Welcome to a program in the development cycle ;) This kind of thing is actually normal for testing purposes. Save files aren't usually condensed until the final release version.
My recommendation is to have an SSD for your OS and games that have loading screens, use a raid 1 or mirrored setup of traditional HHD's for bulk storage + redundancy. And then use something like onedrive or googledrive or any other form of cloud storage for those really critical items you cant afford to loose again assigning the cloud storage replicate directory to your mirrored storage not your SSD.
This is a cheap and easy setup, you could of course have one SSD for your OS one for games and several more SSD's for storage but I personally dont have that kind of cash and can settle with using 2x3tb mirrored drives as the source of storage for the majority of my needs and a single 500gb SSD for OS and games.
My documents laying on a raid 1 NAS but that's not the point here ;-) I do not use the built-in Windows-document folder, so i had no reason to relocate it. You know, never change a running system.
The real point is that as a game developer you can't expect your customers being computer experts! I guess about 90% of all players just USE their pcs, and do not know how to change specific system setting nor want it. And many gaming pcs you can buy in stores actually have this setting - windows on a (small) SSD + a separate HDD for storage. And all of these computers have the documents-folder still on the OS drive by default. So the devs should be aware that most of the players will have a very limited space for savegames!

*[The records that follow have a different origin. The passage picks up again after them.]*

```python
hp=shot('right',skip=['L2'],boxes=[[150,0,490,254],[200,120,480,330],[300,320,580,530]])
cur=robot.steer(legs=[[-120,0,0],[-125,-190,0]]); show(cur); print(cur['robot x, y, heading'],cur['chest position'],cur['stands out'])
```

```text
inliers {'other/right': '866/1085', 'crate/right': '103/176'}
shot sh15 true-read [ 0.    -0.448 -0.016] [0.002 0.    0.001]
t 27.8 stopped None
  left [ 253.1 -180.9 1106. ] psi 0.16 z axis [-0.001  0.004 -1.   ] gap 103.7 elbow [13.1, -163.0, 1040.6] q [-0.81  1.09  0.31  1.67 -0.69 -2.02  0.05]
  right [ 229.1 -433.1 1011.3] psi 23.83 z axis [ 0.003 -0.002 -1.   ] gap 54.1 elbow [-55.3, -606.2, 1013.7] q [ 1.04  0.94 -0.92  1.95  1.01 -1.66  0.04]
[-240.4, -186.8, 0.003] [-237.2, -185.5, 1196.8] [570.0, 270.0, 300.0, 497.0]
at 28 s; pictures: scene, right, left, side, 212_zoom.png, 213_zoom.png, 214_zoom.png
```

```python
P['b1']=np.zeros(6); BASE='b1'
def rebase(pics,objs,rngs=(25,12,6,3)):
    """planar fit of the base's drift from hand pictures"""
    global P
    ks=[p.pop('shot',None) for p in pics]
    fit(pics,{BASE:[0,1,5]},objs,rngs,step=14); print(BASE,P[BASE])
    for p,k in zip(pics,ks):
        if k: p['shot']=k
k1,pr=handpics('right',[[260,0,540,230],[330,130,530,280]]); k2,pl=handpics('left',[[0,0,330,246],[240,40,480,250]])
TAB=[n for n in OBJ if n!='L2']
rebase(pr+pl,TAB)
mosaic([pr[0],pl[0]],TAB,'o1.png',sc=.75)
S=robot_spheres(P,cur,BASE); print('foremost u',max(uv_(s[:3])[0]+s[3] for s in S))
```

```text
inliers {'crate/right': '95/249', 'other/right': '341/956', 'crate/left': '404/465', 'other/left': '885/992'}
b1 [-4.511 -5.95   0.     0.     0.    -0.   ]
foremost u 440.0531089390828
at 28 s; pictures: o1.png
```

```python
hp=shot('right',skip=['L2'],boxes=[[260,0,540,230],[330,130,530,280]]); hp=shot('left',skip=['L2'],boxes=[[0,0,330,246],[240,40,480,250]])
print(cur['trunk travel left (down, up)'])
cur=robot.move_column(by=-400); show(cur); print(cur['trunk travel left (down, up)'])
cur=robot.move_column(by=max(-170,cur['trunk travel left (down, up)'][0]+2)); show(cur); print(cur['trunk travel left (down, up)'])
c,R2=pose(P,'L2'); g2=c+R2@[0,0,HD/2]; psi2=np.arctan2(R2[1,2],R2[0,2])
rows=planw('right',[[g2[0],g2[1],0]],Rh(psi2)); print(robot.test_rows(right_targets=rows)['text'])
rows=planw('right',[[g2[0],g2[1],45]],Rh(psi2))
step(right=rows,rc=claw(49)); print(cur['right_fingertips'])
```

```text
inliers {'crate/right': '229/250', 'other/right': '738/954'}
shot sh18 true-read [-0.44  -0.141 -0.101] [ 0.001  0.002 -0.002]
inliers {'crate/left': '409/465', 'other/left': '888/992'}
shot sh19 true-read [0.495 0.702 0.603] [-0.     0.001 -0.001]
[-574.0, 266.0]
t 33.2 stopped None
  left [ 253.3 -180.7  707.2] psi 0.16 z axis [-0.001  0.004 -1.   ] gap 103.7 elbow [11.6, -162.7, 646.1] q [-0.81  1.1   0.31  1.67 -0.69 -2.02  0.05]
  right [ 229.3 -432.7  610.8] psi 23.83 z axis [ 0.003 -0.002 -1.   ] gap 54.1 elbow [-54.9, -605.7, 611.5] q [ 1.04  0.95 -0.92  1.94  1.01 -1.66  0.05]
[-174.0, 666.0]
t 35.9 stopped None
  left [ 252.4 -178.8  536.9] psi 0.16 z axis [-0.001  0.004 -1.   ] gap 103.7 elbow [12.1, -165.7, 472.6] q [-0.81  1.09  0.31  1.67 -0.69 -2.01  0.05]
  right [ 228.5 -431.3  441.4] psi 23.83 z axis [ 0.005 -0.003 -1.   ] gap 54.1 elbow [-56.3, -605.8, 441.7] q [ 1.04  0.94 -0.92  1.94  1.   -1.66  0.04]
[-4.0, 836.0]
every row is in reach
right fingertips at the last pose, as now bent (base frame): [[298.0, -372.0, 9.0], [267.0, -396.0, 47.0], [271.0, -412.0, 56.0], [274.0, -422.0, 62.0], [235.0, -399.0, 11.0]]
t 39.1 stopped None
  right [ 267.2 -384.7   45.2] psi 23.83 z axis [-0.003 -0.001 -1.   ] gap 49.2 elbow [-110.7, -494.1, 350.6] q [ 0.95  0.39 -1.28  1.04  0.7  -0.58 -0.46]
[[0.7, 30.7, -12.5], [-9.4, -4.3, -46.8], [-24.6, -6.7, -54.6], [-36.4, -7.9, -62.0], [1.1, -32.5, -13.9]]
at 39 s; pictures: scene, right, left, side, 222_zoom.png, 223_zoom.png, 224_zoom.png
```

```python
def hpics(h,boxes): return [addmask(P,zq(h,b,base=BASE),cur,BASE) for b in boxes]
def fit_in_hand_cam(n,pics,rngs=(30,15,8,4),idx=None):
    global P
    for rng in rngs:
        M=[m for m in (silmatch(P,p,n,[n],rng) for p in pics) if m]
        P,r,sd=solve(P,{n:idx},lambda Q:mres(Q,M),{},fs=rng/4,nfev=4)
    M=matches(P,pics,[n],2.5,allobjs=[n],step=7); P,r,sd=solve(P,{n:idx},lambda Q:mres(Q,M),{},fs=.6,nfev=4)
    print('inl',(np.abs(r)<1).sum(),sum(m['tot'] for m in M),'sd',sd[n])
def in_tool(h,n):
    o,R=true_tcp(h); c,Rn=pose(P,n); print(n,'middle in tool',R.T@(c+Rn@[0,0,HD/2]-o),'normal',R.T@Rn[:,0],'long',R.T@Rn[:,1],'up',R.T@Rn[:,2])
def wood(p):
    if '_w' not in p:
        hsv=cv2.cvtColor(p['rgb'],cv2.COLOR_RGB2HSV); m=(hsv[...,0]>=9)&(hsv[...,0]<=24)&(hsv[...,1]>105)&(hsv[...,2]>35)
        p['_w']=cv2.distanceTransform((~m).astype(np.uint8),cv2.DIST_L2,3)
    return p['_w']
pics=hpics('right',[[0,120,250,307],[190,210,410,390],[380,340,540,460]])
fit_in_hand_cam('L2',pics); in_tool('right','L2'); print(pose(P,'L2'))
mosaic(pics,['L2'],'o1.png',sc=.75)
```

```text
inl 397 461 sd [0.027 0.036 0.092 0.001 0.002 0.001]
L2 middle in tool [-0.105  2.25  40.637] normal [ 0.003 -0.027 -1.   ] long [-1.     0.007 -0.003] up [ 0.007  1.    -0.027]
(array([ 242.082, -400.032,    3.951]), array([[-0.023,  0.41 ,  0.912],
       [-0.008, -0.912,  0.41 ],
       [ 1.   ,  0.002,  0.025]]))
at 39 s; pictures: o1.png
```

It's simple maths, computer experts COULD be gamers but not every gamer is a computer expert ;-)
Seriously. Just the D: partition - my Games drive - has 1.31TB of free space. That's 1,310,000 megabytes, enough for over twenty-five hundred (re)MoO saves.
This is me, very very very not worried. :)
Plus I'm sure the saves will be en-smallened come Release.
You don't have to be an expert. Both Win7 and Win10 make relocating libraries, including My Documents, extremely simple.
Then the supposed computer experts who built the computer and installed/setup the OS in the first place, are idiots.